One of the issues that we find in many organisations is not starting the lean programme, usually the first six months or a year, it’s all fun, exciting, people get very engaged. Often the problem comes year and a half, two years in. The improvement has gone really well and then people start saying: Didn't we do this last year? So it maybe starts to plateau or even slide a little bit. What we need to do is many different things. We need to make sure people understand what they're trying to achieve, we need to make sure that there's a coherent improvement system with the bottom up ideas probably more important than anything else, the role of the senior leaders, the standard work of the leaders, the leader’s standard work in going around motivating, sharing things that are happening, identifying opportunities for improvement, coaching, recognising people when they are making gains. This is something that we see not happening well enough that's why things slip back.
5. How to align efforts across global sites?
You find big multinational organisations doing lean and sometimes you find one site that's a real standout, doing fantastically. Then you’re going to another site, same company, maybe even in the same country, not doing nearly as well. Some of the research that we’ve done is trying to understand how do you get this to be a consistent across different sites, across the group.
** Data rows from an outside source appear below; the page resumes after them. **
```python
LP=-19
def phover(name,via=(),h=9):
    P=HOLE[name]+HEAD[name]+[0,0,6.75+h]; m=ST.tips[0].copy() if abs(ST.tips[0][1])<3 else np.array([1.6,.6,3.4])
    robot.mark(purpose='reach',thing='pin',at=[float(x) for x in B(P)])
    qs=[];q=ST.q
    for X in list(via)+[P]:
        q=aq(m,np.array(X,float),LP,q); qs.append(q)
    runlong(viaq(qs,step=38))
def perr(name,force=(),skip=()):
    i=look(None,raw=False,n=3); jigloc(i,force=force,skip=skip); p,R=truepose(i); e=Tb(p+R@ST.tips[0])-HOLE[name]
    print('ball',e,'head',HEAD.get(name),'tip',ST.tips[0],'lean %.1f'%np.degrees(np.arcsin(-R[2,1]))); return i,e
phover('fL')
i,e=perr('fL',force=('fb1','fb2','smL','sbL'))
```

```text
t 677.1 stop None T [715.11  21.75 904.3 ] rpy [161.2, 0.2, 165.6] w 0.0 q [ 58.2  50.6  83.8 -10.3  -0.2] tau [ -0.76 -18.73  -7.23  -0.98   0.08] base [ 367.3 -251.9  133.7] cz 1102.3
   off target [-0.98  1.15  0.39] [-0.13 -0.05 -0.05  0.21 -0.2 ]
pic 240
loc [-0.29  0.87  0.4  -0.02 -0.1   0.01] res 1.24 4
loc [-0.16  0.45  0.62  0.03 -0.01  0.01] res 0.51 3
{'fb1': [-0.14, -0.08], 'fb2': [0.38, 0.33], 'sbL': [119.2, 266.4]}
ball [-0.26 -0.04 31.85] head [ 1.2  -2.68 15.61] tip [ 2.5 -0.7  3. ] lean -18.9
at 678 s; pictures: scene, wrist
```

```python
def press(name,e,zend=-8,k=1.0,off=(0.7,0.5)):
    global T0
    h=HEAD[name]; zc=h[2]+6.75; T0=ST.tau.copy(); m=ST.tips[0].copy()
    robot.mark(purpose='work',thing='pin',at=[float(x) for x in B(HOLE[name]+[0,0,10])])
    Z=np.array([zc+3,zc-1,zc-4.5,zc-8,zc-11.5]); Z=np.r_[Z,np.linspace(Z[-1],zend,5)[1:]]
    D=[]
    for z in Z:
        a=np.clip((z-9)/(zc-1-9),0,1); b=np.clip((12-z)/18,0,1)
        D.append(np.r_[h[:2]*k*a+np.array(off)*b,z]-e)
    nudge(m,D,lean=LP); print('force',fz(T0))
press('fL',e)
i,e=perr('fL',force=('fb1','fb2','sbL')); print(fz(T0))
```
Working with one major global pharmaceutical medical device organisation, what we found is, we tried to understand why they had been so successful at one of their very best sites. We looked at 10 different steps of how they have gone from top level strategy, defining strategy locally, behaviours, deploying this down, creating improvement, employing tools, leaders activity and learning and development approaches. What we found is that the majority of the reason that they had been successful is they actually developed the approach themselves. They worked on six or seven own formula, they owned it and that’s why it worked. The challenge they had is how are we going to implement this across the group? When the success had actually been local involvement of the people. What we decided to do is not put it in a can, size it up, give it to the next site and tell them to do exactly the same, but actually go through the same learning process that the very successful site had gone through, actually help them to understand steps and work with them to understand what do we do to make this work in our environment, be that in France, Germany or Singapore. In other words, they owned the result themselves. It was their programme, not something the corporate office has just told them to do.
6. How do you get functions working effectively together, pulling the correct lean tools in to resolve flow disruption?
Sometimes in organisations, we found that lean, improvement activities, enterprise excellence, whatever you want to call it, are actually well embedded in one or two functions, typically the operations, maybe supply chain. And then you go to other environments, maybe HR, or finance or engineering, whatever it happens to be, and there's almost no activity in that environment. So really what we need to do is to think about this whole-company approach, rather than just one particular area, so part of this is starting to look at core processes and systems in the organisation. For most organisations, there is three core processes:
- One is producing the product or service required by the customers
- The second is developing new products or services
- The third is winning business, finding new customers, selling the product
That's probably a starting place. Look at those three core processes and all of those are quite cross-functional. Start looking at how to optimise the processes, rather than measure and reinforce the functional silos. Start cross-functionally rather than make the silos even deeper.